Not so! Not even close!
For information about God’s real attitude, the scriptures are a far more reliable source of information than are the casual jokes. Their clear message is that God is anything but aloof and indifferent to us.
That affirmation is first made in the opening pages of the Bible. As the ancient story of Adam and Eve unfolds, the pair originally enjoyed an innocent relationship with their creator, but that trusting bond was shattered by their willful disobedience, So, when the Lord came to walk with them in the cool of the day, their guilt drove them to hide among the trees of the garden. But the Lord searched anxiously for them, calling out, “Where are you?”. (Genesis 3: 8-9) And God has been trying to call us out of hiding ever since.
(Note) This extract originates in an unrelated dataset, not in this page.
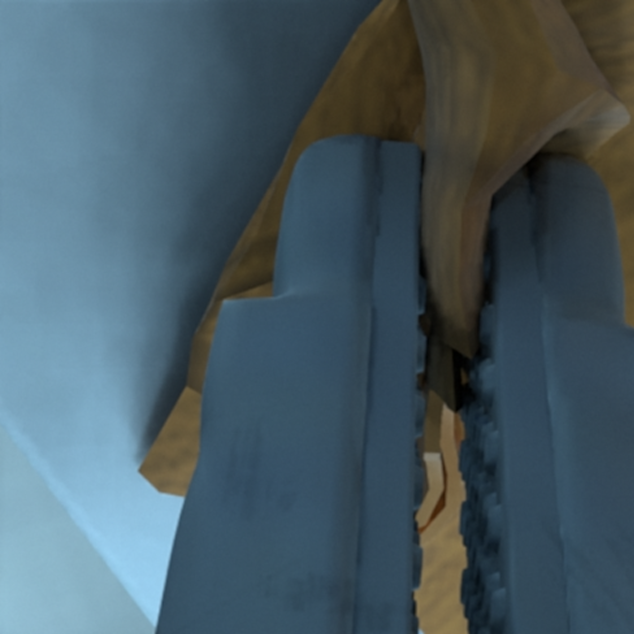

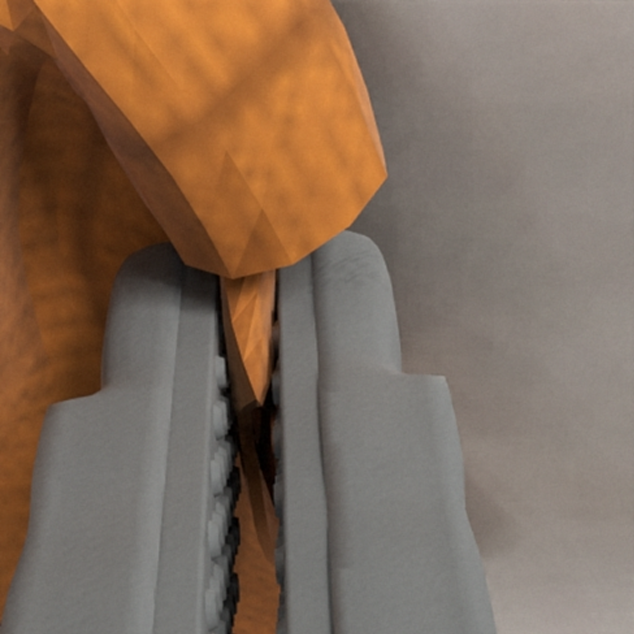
That tragic, poignant question “Where are you?” is either expressed or implicit on every subsequent page of the Bible.
We hear it in the writings of the prophet Isaiah. “Ho, everyone who thirsts, come to the waters … incline your ear, and come to me. (55: 1-3)
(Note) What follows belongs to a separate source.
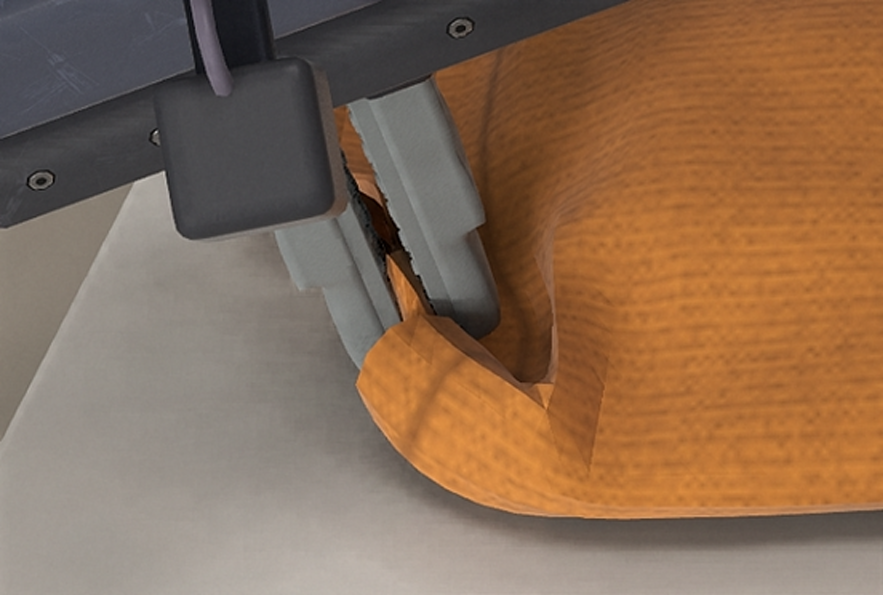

It is reported again by the prophet Micah. “O my people, what have I done to you? In what have I wearied you? Answer me! (6:3)
It is reiterated by Jesus. “Come to me, all you that are weary and carrying heavy burdens, and I will give you rest”. (Matthew 11: 28)
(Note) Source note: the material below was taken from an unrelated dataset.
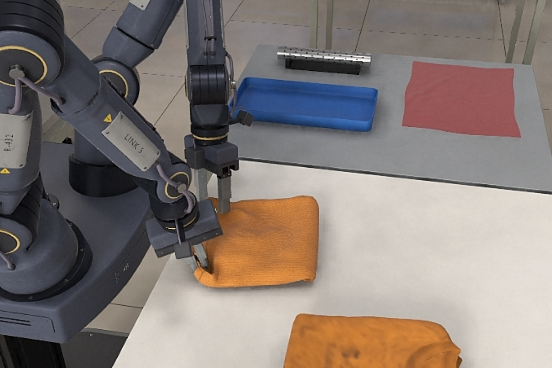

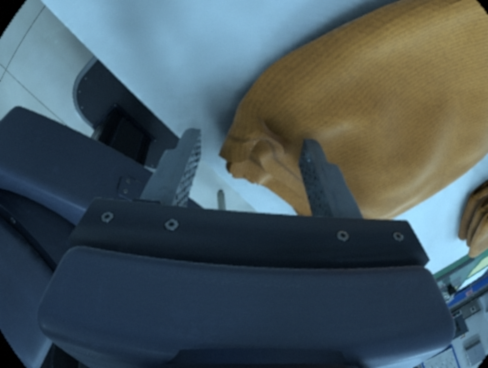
And through to the final book of the Bible, the risen Christ finds himself locked out and asking to be let in. “Listen! I am standing at the door, knocking; if you hear my voice and open the door, I will come in to you.” (Revelation 3: 20)
In summary, Christian truth is that if an unscalable wall and a locked gate really do exist to separate us from the nearer presence of God, that is not of God’s doing, but of ours.
The jokes lead one to believe that our chances of being admitted to heaven depend solely upon how our good deeds in life weight in on Peter’s scale, or alternately on our skill in correctly answering one of his absurd, trick questions.
Not so! Not even close!
This brings us to the very essence of what we call the ‘Gospel’, the ‘Good News’, the ‘Evangel’. The Good News is that God, in Christ and in dramatic style, severed the Gordian death Knot for us.
We do not comprehend exactly how the death of Jesus ‘worked’ as a saving transaction, except to affirm that the resurrection did not just happen because the conditions of his faith and righteousness were propitious at that moment. What then? Was it a ransom, as some hymns suggest? Personally, I don’t buy that. Did his blood have a purchasing power that sanctifies us? Frankly, that doesn’t turn my crank either.
Mostly, what Christians assert about the resurrection is that it was a God event, that God was in Christ, reconciling the world to himself. (2 Corinthians 5: 19) Or, as St. Paul declares with utter simplicity, “God … raised {Jesus} from the dead”. (Colossians 2: 12) I can live with that ambiguity. But mostly I like the Prayer Book’s take on the matter, that on the cross Jesus “made there, by his one oblation of himself once offered, a full, perfect, and sufficient sacrifice, oblation, and satisfaction, for the sins of the whole world”. (Prayer of Consecration)
Well, that’s my story, anyway, and I’m sticking to it. No joking!